Integrated EMR/eRx systems
Most modern EMR systems include the capability to write prescriptions and efficiently process refills- integrated with a host of other capabilities. A few EMRs have the full suite of e-prescribing capabilities as defined by Surescripts Gold certification, but most offer the fundamental capabilities of creating and transmitting new prescriptions and efficiently handling refills.
Although some may currently lack capabilities such as formulary access, eligibility, and prescription history from external sources, EMR systems offer the additional benefits of complete clinical information at the point of care, even if the prescriber is working away from the office. For more information on EMR systems, check out the EMR page.
Legal Issues
Many of the legal issues surrounding e-prescribing have been resolved in recent years. According to SureScripts, all 50 states and Washington, DC now permit prescriptions to be created and transmitted electronically (compared to only 25 states in 2004).
The one major unresolved issue is prescriptions for controlled substances. The federal Drug Enforcement Administration continues to prohibit the use of e-prescribing for controlled substances. In December 2007, however, the DEA told the Senate Judiciary Committee that, "With proper controls, DEA believes the risk of diversion can actually be reduced through the use of electronic prescriptions. Among the essential elements of an envisioned system are the assurances that only DEA registrants electronically sign and authorize controlled substance prescriptions and that the prescription record cannot be altered without the alteration being detectable." The DEA plans to issue regulations that will detail the requirements for systems that will be permitted to handle e-prescriptions.
Organizations and Web Sites
SureScripts and RxHub: The leading e-prescription intermediaries, providing networks enabling e-prescription transactions and decision support.
The Center for Improving Medication Management: An organization dedicated to advancing the user of technology throughout the medication management process.
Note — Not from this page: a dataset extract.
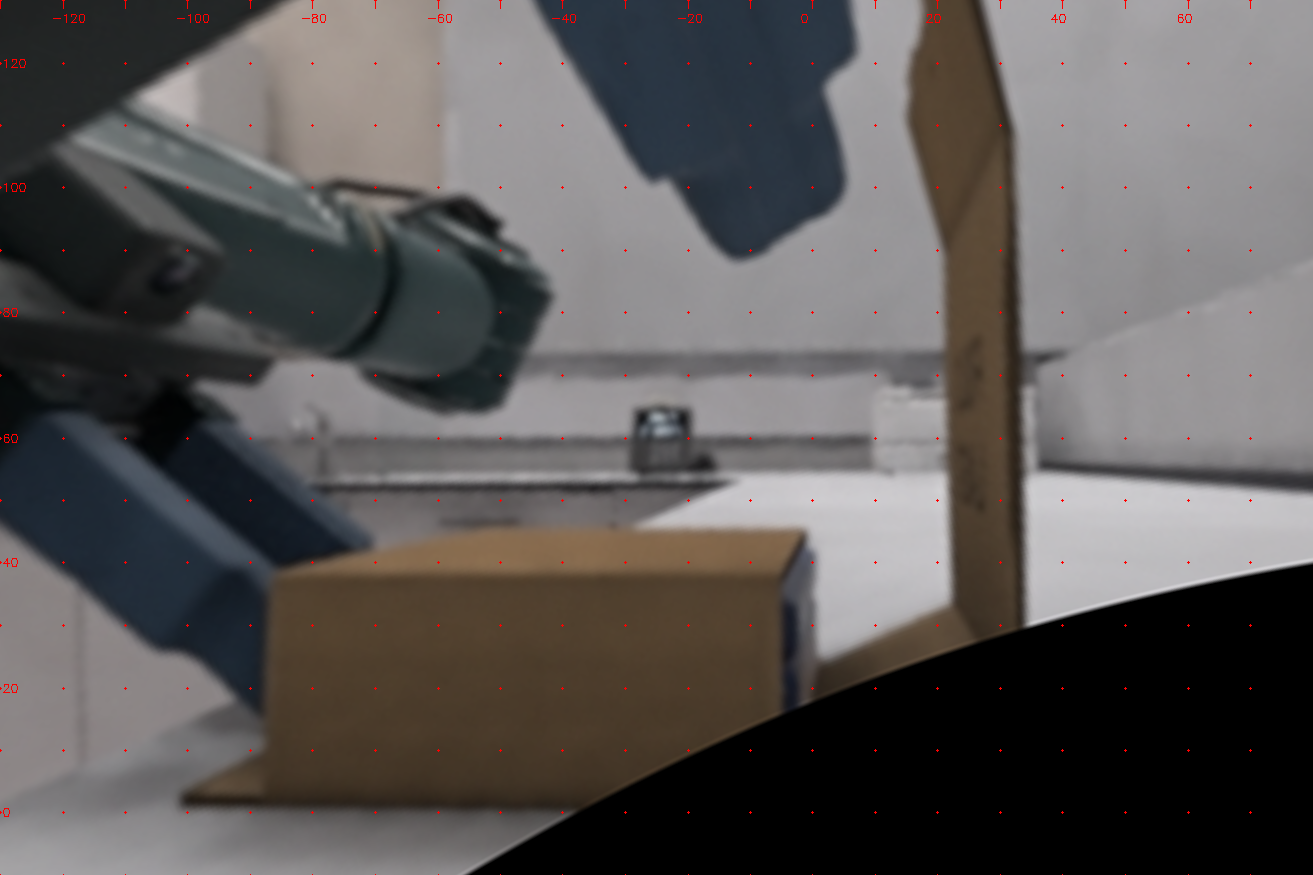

They also sponsor the separate Web site GetRxConnected.com, providing an online ePrescribing readiness assessment tool.
Florida e-Prescribe Clearinghouse: A state-supported Web site supplying oceans of information to promote adoption of electronic prescribing.
ePrescribeFlorida.com: A leading statewide e-prescribing collaborative. The educational materials from their first summit are available free online.
eRxCollaborative.org: A Massachusetts e-prescribing initiative.
eHealth Initiative: A national organization promoting and supporting the adoption of health IT and health information exchange.
HIMSS: The Health Information Management and Systems Society, a national membership organization focused on optimizing the use of information and management systems in healthcare.
NEPSI: The National ePrescribing Patient Safety Initiative (NEPSI) is collaborating with technology vendor Allscripts and a variety of regional partners to distribute free e-Prescribing software, eRx NowTM.
eRx Books and Journals
In addition to the websites listed above and the documents included to the right, there are also a few key books and journals that are especially helpful when considering implementing e-prescribing in your practice.
Electronic Prescribing for the Medical Practice: Everything You Wanted to Know But Were Afraid to Ask
By Patricia L. Hale
This is a 2007 book about e-prescribing, covering legal issues, data standards, system selection, implementation, and the future of e-prescribing. Available from HIMSS Publications.
Scholarly articles on e-prescribing can be found in the Journal of the American Medical Association (emphasis on the underlying technology) or Health Affairs (emphasis on relevant policy).